Monsanto In Our Milk
The mad geniuses at Monsanto have found yet another way to sell us poisoned food for profit. Not
only have they given us genetically altered corn, wheat and beans, they now have figured out a way to taint our milk.
It was announced only days ago that the U. S. Food and Drug Administration has approved the company's
production of a powder called Posilac at its $180 million manufacturing plant in Augusta, Ga.
Posilac, a genetically-engineered bovine growth hormone known as rBGH, is touted by the company
as a natural substance that increases milk production in cows by about eight to 12 pounds per day and thus allows dairy farmers
to increase their income.
What the promotions don't say is that the FDA obviously rolled over for the powerful Monsanto Corporation
on this product, as it appears to have done for the company's many other GMO inventions. The government agency failed
to take a close look at what rBGH could do to milk consumers and possibly even the livestock that receive it.
One investigative report states that Monsanto lied when it listed the various amino acids within
the 191 amino acid chain structure of BST. It said amino acid No. 144 was lysine, when, in fact, it was a freak new creation
produced in the process of making the product.
The error was discovered by Monsanto scientist Bernard Violand and published in the July 1994 issue
of the journal Protein Science. Instead of the natural lysine, the company created a freak amino acid now identified as epsilon-N-acetyllysine.
And the FDA never examined this substance, Violand charged. It has allowed this new "frankenfood" to enter our food chain.
The Cancer Prevention Coalition has warned that rBGH research has already indicated that consumption
by humans may speed the growth of human breast and prostate cancers.
The Consumers Union carries the warnings even farther. It believes the hormone accelerates puberty
in children and causes bone disease and other problems in cows. The product is already banned in Canada, the European Union
and numerous other countries. But cattle in the US are free to receive it.
Here is what is alarming the scientists outside of the Monsanto labs who are taking a close look
--The stuff, when injected in cows, induces a 70 to 1000 percent increase in the levels of a hormone
called IGF-1. This volume of IGF-1 is not destroyed by digestion and gets absorbed into the body. The hormone is known to
stimulate the proliferation of cancer cells, especially in the breast and prostate areas of the human body.
--An article in Cancer Research (June 1995) states that tests in a Philadelphia laboratory by Renato
Baserga shows that IGF-1 not only establishes the maintenance of tumors, it may also stimulate the progression and aggressiveness
of childhood leukemias "to a point that chemotherapy could not be effective."

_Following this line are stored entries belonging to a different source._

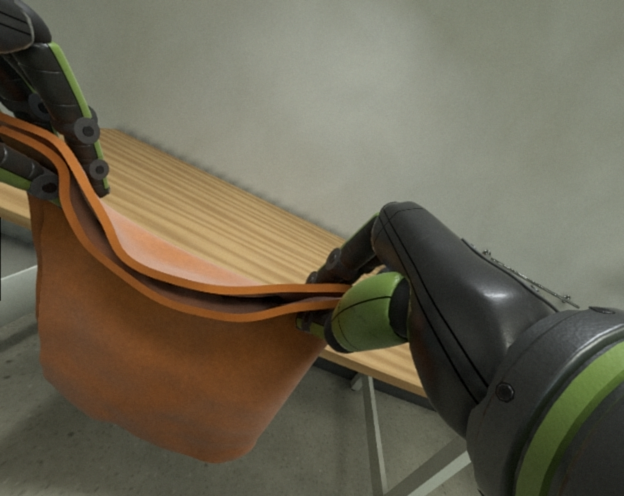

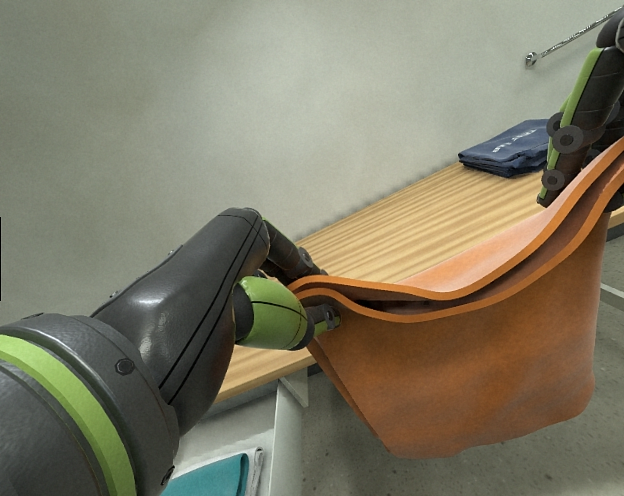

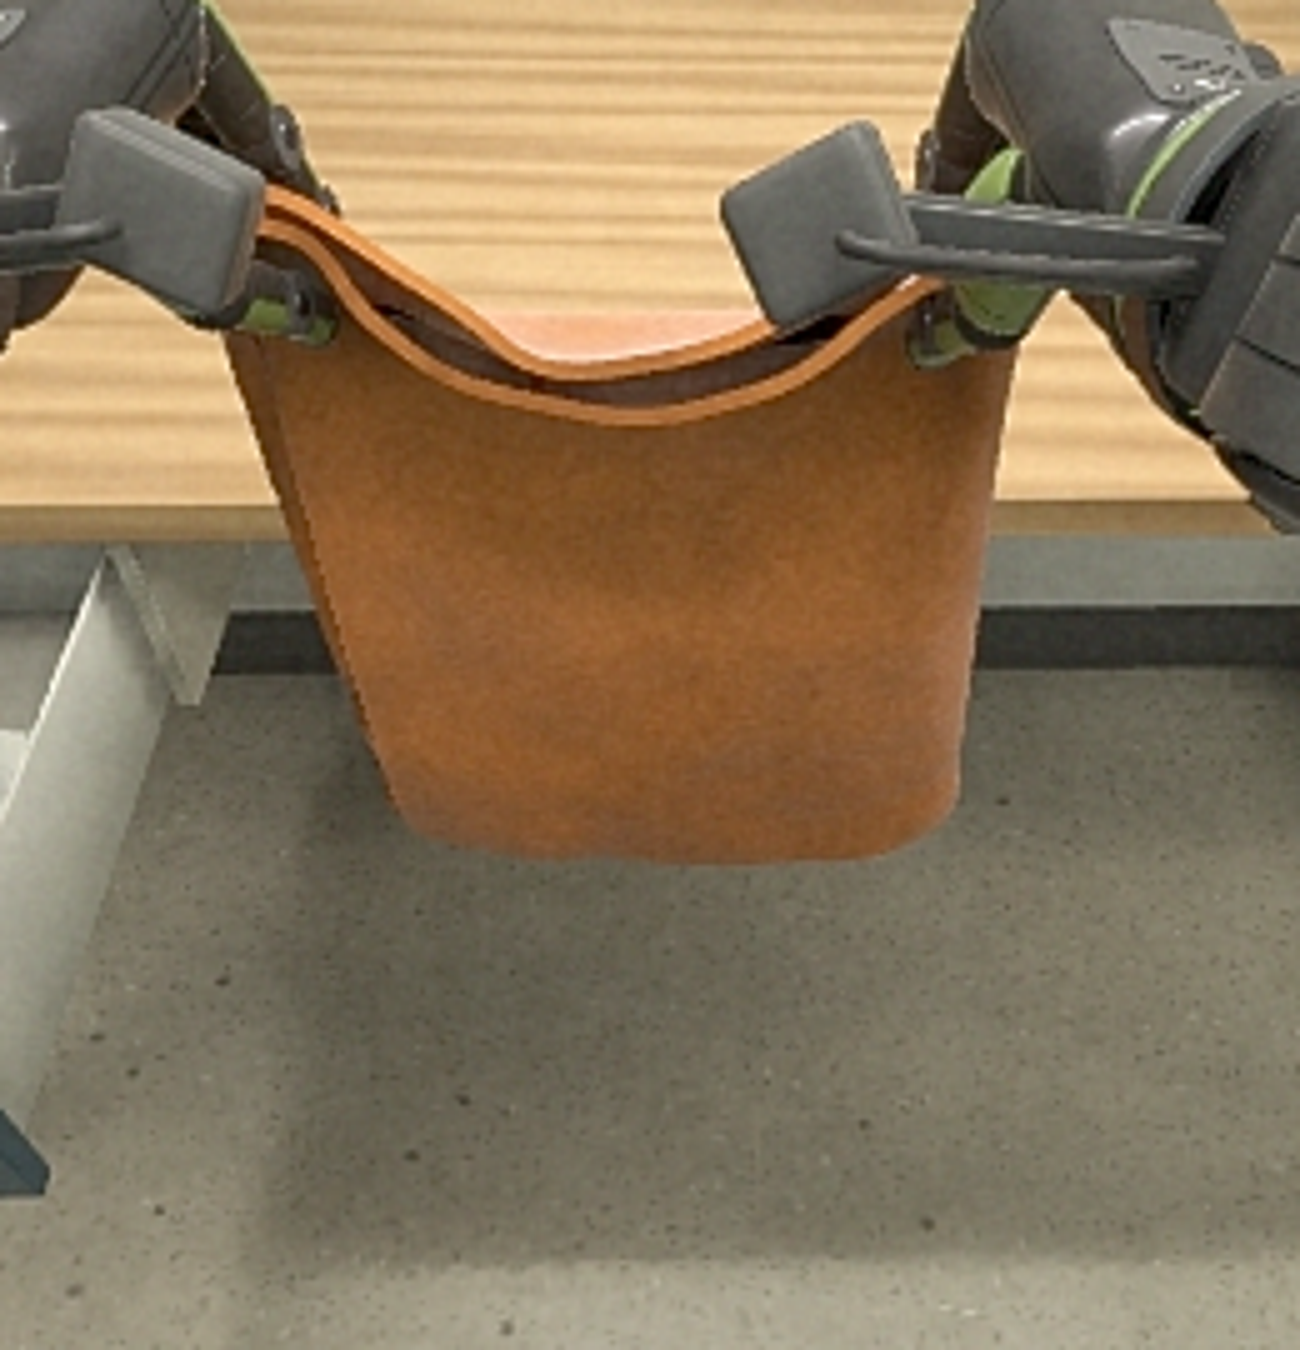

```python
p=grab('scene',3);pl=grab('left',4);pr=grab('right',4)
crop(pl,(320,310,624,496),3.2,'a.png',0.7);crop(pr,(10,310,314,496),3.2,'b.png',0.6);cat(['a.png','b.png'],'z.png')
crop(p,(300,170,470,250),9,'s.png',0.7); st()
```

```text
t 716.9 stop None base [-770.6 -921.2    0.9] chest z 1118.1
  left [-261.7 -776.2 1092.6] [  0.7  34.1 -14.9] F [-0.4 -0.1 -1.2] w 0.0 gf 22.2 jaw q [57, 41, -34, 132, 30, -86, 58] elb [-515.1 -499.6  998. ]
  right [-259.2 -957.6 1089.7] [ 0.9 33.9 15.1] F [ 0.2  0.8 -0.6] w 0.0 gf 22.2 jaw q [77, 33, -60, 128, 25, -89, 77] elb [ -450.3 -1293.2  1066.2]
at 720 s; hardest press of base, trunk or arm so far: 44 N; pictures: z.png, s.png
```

--George L. Tritsch, a now retired cancer research scientist, warned in yet another article: "The
widespread consumption of BST [rBGH] supplemented milk is therefore an experiment on an unsuspecting population that could
have horrendous consequences and overwhelm the health care system. . . I can conceive of no animal experiments to test this
and to provide hard data to predict the magnitude and time frame for this effect. The risk to benefit ratio of this experiment
is clearly not in favor of the consumer."
--Cows injected with rBGH are prone to mastitis, an infection of the udder. This leads to an increase
in pus in the milk plus antibiotic residues. This could lead to an increase in antibiotic resistant diseases in people who
consume milk and milk products.
--Also pasteurization does not destroy rBGH so people who consume milk from injected cows also receive
the hormone directly in their bodies.
How can we avoid getting rBGH contaminated milk? Because of lawsuits filed by the corporate giant
Monsanto, and threats of lawsuits, it may not be possible to know.
For example, Monsanto is suing family-owned Oakhurst Dairy in Maine because of a label that reads:
"Our Farmers Pledge: No artificial growth hormones." Ironically, it is the FDA, which is in place to protect the consumer,
that gives Monsanto the grounds for this law suit. The FDA takes the position that there is no significant difference between
milk produced by treated and untreated cows. Thus dairies may not say that their milk is "rBST-free."
This means that not only the milk in your grocery store, but even in the local health food store,
may contain this stuff. It also will show up in dairy products like yogert, butter, ice cream and cheese.